= Pendant bar =

Streamlined gravel bar below an obstruction

A pendant bar is a large, streamlined, fluvial bar that is typically composed of gravel which occurs just downstream of a bedrock obstruction within a river channel or floodway that has been scoured by either an outburst flood, megaflood, or jökulhlaup. They are often associated with giant current ripples. Malde introduced this to refer to streamlined mounds of gravel deposited by the Bonneville Flood that lie downstream of bedrock projections on the scoured valley floor of the Snake River. They are most common type of bar found within the Channeled Scablands created by the Missoula floods. The obstruction for the initiation of pendant bars in the Channeled Scablands is typically either a knob of basalt or the relict bend of a pre-flood meandering valley.

In the Channeled Scablands the larger pendant bars in are up to 2 km long and rise 30 m above the floors of the preflood valleys. The bar surfaces lie 30-60 m below the high-water surface at the time of their formation. During regular annual floods in Central Texas and elsewhere, much smaller, analogous, mid-channel bars form downstream from river channel obstructions, e.g. large boulders of rockfall, or in the lee of barriers of stable trees and logjams.

==Occurrence==
Pendant bars are associated with the deposits and landforms formed by outburst floods and megafloods on both Earth and Mars. In addition to the Channeled Scablands and the valley of the Snake River, pendant bars have been reported from deposits of the formed by the Maumee Torrent in the Maumee River valley of Indiana; the southern spillway of glacial Lake Agassiz; the Souris spillway near Elcott, Saskatchewan; and Ares Vallis, one of the largest cataclysmic flood channels on Mars.

==Internal structure==
The pendant bars studied within the Channeled Scablands are composed of well-developed foreset beds.

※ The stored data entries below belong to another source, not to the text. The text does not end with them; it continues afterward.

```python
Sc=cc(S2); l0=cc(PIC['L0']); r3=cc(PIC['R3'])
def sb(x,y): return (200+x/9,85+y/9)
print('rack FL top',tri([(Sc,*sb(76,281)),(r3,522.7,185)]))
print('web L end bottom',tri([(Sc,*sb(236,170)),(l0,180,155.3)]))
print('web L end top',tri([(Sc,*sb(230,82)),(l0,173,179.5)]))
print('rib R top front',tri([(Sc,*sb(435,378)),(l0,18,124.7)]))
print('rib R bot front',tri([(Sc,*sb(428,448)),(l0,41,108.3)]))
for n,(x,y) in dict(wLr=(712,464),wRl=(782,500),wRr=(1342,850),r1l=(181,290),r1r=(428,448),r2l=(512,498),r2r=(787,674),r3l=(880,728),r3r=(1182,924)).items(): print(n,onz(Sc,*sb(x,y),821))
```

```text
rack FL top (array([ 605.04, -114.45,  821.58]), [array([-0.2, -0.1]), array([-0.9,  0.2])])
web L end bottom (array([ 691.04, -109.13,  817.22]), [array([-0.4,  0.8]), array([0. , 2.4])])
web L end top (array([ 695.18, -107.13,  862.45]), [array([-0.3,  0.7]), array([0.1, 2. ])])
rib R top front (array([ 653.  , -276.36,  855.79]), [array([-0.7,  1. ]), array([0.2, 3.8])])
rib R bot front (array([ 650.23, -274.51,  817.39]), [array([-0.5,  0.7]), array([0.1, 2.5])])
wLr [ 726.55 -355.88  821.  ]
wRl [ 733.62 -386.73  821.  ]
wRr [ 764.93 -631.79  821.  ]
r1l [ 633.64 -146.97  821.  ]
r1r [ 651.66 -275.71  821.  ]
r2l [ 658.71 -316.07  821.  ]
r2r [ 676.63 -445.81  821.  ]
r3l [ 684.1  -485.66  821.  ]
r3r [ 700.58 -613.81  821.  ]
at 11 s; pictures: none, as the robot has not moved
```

These foreset beds always dips downstream. They consist either of well-sorted subrounded boulders and cobbles or granules and pebbles with an openwork structure. The boulders and cobbles typically exhibit numerous percussion flake scars. Also, many of the rounded boulders and cobbles are broken into fragments that Bretz called broken rounds.

==Origin==
Pendant bars form as high-velocity floodwater moves around an obstruction. There, pendant bars accumulate in a zone of localized flow expansion and deceleration downstream of any obstacle which lies within the main flow path. A similar process forms a sand splay, which is much like a shoal but is formed on floodplains or terraces in lower-intensity flooding episodes. Other related fluvial bars that are formed by outburst floods and jökulhlaups are longitudinal, expansion, and eddy bars.